With the French Toast partially consumed my second item to arrive would be perhaps Shopsin’s most famous and not wanting to upset the balance of power and be accused of over-ordering I opted for a half stack of the Mac n’ Cheese Pancakes, a $9 fusion of pancake batter, cooked macaroni, shredded cheddar, and another bottle of maple syrup plus a big ol’ squeeze bottle of hot sauce. Exactly as odd as it sounds and pan fried first before being finished in the oven I have to say that although unexpected I really loved the juxtapositions of both textures and flavors – sweet and savory, fluffy and dense, doughy and crunchy – then add the sweet syrup and the tangy spice of the hot sauce…its just one of those things you have to try for yourself.

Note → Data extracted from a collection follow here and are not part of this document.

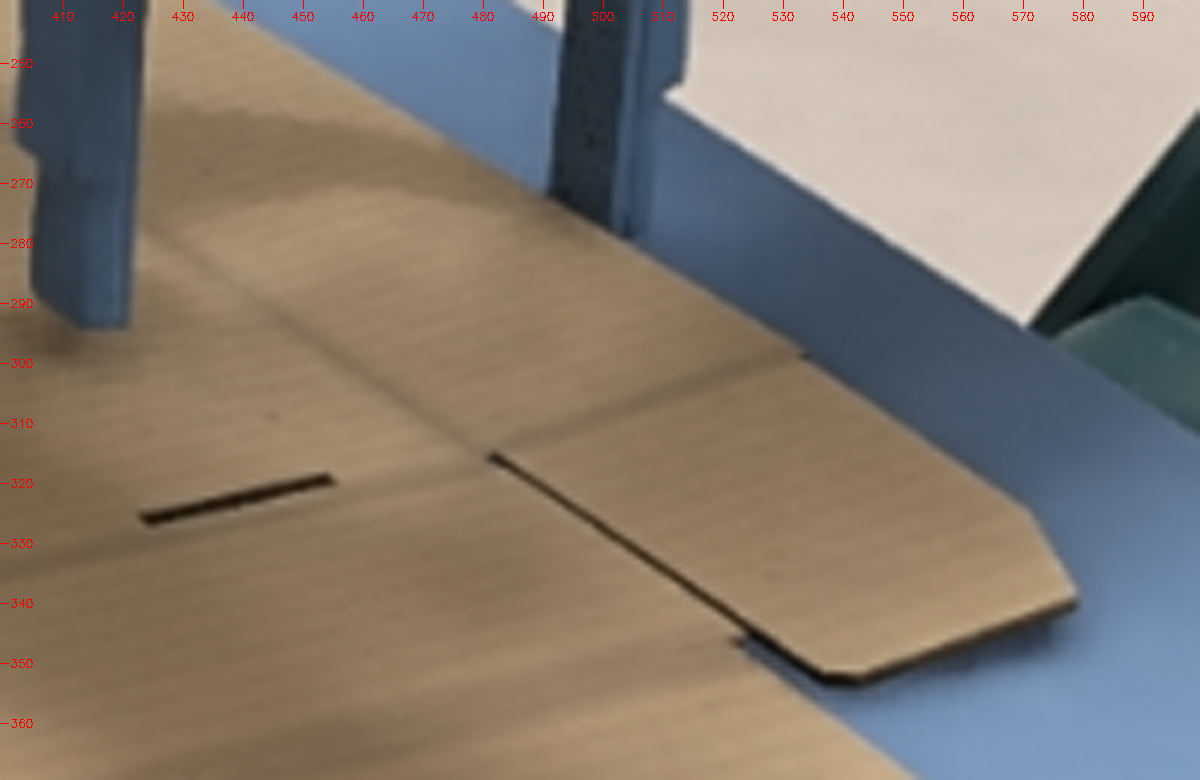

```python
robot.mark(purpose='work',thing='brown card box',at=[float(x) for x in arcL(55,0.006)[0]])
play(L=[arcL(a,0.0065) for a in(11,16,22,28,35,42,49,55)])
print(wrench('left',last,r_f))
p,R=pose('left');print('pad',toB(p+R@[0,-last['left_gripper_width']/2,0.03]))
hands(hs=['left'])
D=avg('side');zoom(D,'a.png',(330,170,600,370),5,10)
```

With every last bite consumed my server stopped by and with a clap on the back said “good job” and getting one last refill on my coffee the check was delivered – a pricey $35 cash after tax and tip but for a whole lot of really good food. With the bill collected I was asked if I needed change and telling him no I received a “Thanks man” followed by a “Good job – she thought you were too damned skinny to eat all that” yelled from Kenny pointing at the woman next to him to which I replied “I could’ve eaten twice that” with the reaction being a smiling “get the f*ck outta here.”